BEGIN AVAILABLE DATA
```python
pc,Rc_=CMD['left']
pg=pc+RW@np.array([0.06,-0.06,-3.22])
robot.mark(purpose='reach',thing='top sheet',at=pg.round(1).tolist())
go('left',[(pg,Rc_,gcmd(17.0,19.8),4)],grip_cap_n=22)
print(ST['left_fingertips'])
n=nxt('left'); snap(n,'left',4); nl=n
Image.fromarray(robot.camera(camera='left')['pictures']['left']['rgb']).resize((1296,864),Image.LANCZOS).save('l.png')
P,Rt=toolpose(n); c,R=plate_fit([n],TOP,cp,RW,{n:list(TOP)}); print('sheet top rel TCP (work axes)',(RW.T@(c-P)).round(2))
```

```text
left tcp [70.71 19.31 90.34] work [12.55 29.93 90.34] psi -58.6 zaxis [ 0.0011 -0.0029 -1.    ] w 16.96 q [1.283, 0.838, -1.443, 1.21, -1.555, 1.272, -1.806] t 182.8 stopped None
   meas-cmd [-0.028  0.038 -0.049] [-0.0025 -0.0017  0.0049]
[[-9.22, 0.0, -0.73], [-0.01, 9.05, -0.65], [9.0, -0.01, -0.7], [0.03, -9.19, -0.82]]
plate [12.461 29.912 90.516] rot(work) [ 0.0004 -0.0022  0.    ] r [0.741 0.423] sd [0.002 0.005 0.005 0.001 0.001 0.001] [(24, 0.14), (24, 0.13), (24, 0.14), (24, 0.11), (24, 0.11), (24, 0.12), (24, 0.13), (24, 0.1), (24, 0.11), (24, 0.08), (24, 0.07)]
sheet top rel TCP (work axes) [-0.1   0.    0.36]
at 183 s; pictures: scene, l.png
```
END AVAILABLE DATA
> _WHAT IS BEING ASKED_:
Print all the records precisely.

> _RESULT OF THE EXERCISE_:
```python
pc,Rc_=CMD['left']
pg=pc+RW@np.array([0.06,-0.06,-3.22])
robot.mark(purpose='reach',thing='top sheet',at=pg.round(1).tolist())
go('left',[(pg,Rc_,gcmd(17.0,19.8),4)],grip_cap_n=22)
print(ST['left_fingertips'])
n=nxt('left'); snap(n,'left',4); nl=n
Image.fromarray(robot.camera(camera='left')['pictures']['left']['rgb']).resize((1296,864),Image.LANCZOS).save('l.png')
P,Rt=toolpose(n); c,R=plate_fit([n],TOP,cp,RW,{n:list(TOP)}); print('sheet top rel TCP (work axes)',(RW.T@(c-P)).round(2))
```

```text
left tcp [70.71 19.31 90.34] work [12.55 29.93 90.34] psi -58.6 zaxis [ 0.0011 -0.0029 -1.    ] w 16.96 q [1.283, 0.838, -1.443, 1.21, -1.555, 1.272, -1.806] t 182.8 stopped None
   meas-cmd [-0.028  0.038 -0.049] [-0.0025 -0.0017  0.0049]
[[-9.22, 0.0, -0.73], [-0.01, 9.05, -0.65], [9.0, -0.01, -0.7], [0.03, -9.19, -0.82]]
plate [12.461 29.912 90.516] rot(work) [ 0.0004 -0.0022  0.    ] r [0.741 0.423] sd [0.002 0.005 0.005 0.001 0.001 0.001] [(24, 0.14), (24, 0.13), (24, 0.14), (24, 0.11), (24, 0.11), (24, 0.12), (24, 0.13), (24, 0.1), (24, 0.11), (24, 0.08), (24, 0.07)]
sheet top rel TCP (work axes) [-0.1   0.    0.36]
at 183 s; pictures: scene, l.png
```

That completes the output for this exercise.